Querying Extension Attributes at Runtime
Extension attributes are stored in the type's shape and can be queried at runtime:
use facet_core::{Field, FieldAttribute};
fn process_field(field: &Field) {
// Check if an attribute exists
if field.has_extension_attr("kdl", "child") {
// This field is a KDL child node
}
// Get the attribute with its arguments
if let Some(ext) = field.get_extension_attr("kdl", "property") {
// Access raw token arguments
let args = ext.args; // &[Token]
// Or parse into structured form
let parsed = ext.parse_args().unwrap();
for (name, value) in parsed.named {
// Handle named arguments like `rename = "foo"`
}
}
}
The ExtensionAttr Structure
pub struct ExtensionAttr {
/// The namespace (e.g., "kdl" in `#[facet(kdl::child)]`)
pub ns: &'static str,
/// The key (e.g., "child" in `#[facet(kdl::child)]`)
pub key: &'static str,
/// Raw token arguments from the attribute
pub args: &'static [Token],
/// Function to get typed data (for advanced use)

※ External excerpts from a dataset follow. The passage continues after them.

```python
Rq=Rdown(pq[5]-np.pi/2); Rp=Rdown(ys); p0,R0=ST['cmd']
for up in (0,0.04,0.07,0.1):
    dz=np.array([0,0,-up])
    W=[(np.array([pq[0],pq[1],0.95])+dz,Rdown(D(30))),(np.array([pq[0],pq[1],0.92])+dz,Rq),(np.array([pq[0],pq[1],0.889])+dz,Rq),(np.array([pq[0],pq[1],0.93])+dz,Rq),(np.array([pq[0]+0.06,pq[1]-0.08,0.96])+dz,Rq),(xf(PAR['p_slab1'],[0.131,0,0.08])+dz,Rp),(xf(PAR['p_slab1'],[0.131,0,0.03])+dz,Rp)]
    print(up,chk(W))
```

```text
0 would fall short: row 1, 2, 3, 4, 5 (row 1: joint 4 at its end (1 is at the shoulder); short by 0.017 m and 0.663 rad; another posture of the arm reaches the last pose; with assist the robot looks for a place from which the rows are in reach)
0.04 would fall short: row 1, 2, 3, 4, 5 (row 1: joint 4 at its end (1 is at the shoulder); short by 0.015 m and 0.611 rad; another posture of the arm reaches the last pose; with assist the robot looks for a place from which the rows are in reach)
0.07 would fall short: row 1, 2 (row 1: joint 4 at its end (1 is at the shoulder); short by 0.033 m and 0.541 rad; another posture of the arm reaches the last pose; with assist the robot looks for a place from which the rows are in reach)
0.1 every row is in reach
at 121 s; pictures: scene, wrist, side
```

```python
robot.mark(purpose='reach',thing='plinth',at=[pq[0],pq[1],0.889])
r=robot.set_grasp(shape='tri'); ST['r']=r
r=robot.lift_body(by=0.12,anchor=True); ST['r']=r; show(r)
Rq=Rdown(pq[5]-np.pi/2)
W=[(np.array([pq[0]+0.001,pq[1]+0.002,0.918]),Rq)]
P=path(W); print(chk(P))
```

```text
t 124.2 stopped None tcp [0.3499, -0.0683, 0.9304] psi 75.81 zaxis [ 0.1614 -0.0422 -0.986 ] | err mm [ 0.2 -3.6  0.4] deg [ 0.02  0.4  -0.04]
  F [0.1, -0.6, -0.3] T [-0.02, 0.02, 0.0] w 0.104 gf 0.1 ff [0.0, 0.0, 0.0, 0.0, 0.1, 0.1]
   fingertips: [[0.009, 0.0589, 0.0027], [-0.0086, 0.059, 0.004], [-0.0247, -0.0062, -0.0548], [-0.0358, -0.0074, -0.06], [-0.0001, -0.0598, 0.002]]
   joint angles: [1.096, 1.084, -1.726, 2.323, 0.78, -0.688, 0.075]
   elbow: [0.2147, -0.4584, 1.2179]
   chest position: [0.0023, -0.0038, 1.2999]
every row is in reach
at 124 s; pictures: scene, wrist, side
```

pub get: fn() -> &'static (dyn Any + Send + Sync),
}
Parsing Arguments
For attributes with arguments like #[facet(orm::index(unique, name = "idx"))]:
let ext = field.get_extension_attr("orm", "index").unwrap();
let args = ext.parse_args().unwrap();
// Positional arguments (like `unique`)
for arg in &args.positional {
match arg {
ParsedValue::Ident(name) => println!("Flag: {}", name),
ParsedValue::Literal(lit) => println!("Value: {}", lit),
}
}
// Named arguments (like `name = "idx"`)
for (key, value) in &args.named {
println!("{} = {:?}", key, value);
}
Where Extension Attributes Can Appear
Extension attributes can be attached to:
- Shapes (structs, enums): via
ShapeAttribute::Extension - Fields: via
FieldAttribute::Extension - Variants: via
VariantAttribute::Extension
Example checking shape-level attributes:
use facet_core::{Shape, ShapeAttribute};
fn check_shape(shape: &Shape) {
for attr in shape.attributes {
if let ShapeAttribute::Extension(ext) = attr {
if ext.ns == "orm" && ext.key == "table" {
// This type has #[facet(orm::table)]
}
}
}
}
Current Limitations
Extension attributes are validated at runtime, not compile time. This means:
- A typo like
#[facet(kdl::chld)](instead ofchild) will compile successfully - The error only appears at runtime when the attribute is queried and not found
- Error messages may not clearly indicate the typo
We're working on compile-time validation with helpful error messages.